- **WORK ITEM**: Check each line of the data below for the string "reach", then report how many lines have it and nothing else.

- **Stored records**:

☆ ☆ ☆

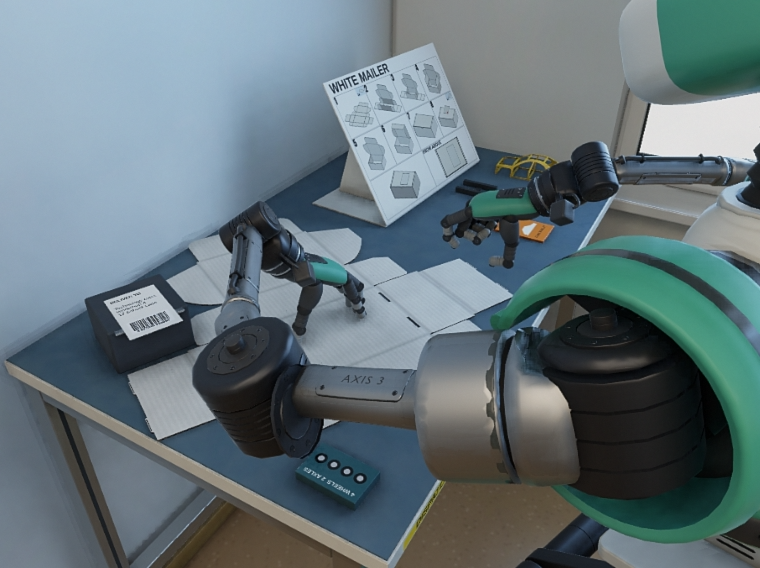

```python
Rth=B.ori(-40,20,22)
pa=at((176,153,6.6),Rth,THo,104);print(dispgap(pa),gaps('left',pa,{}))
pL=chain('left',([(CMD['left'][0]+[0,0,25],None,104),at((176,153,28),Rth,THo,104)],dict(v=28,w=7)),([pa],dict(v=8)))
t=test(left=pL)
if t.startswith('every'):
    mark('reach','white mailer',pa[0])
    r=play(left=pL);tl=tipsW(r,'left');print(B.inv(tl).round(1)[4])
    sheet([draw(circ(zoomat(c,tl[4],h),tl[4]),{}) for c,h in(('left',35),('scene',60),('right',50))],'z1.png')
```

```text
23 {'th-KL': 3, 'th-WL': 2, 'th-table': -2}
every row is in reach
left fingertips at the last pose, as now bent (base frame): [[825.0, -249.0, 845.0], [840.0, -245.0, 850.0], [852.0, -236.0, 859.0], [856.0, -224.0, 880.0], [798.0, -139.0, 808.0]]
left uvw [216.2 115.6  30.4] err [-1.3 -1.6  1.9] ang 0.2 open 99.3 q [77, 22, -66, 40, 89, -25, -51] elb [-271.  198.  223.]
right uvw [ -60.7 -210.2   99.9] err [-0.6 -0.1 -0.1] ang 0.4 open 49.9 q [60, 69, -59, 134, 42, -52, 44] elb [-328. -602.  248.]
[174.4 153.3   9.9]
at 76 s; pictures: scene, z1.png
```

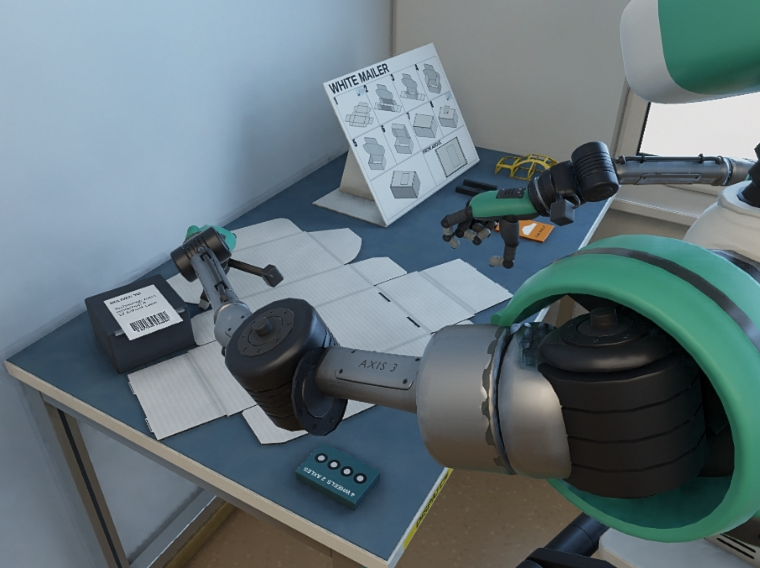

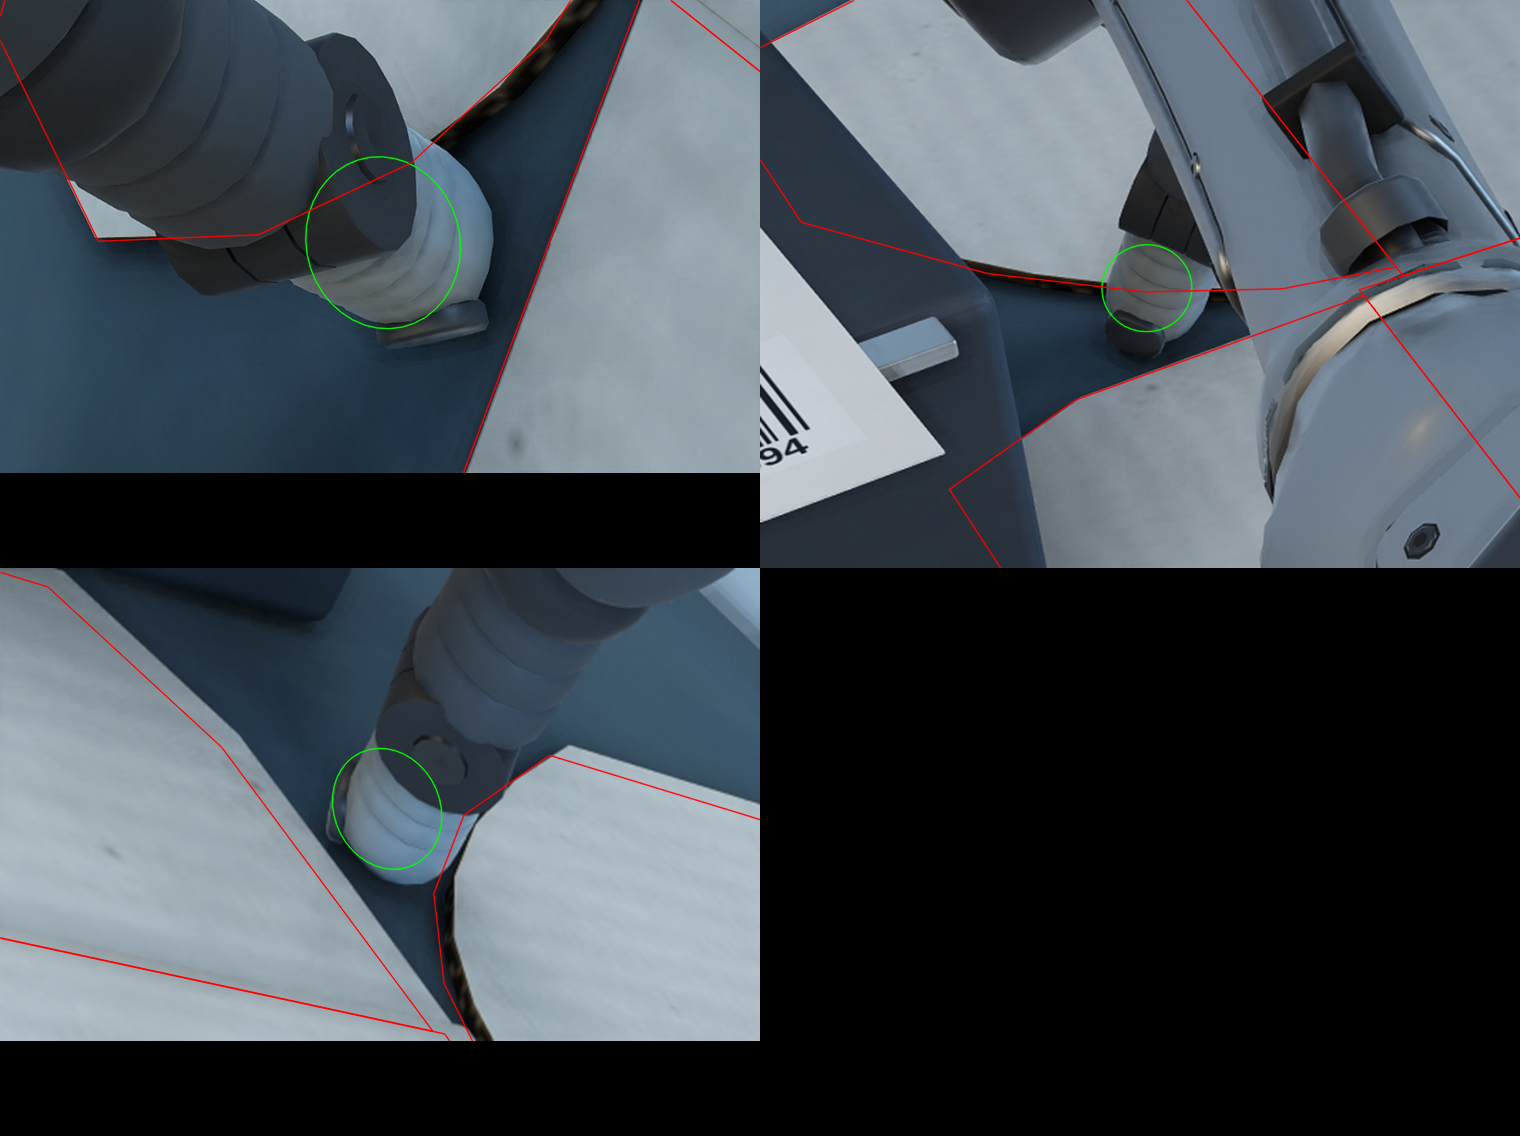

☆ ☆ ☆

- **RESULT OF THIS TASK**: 2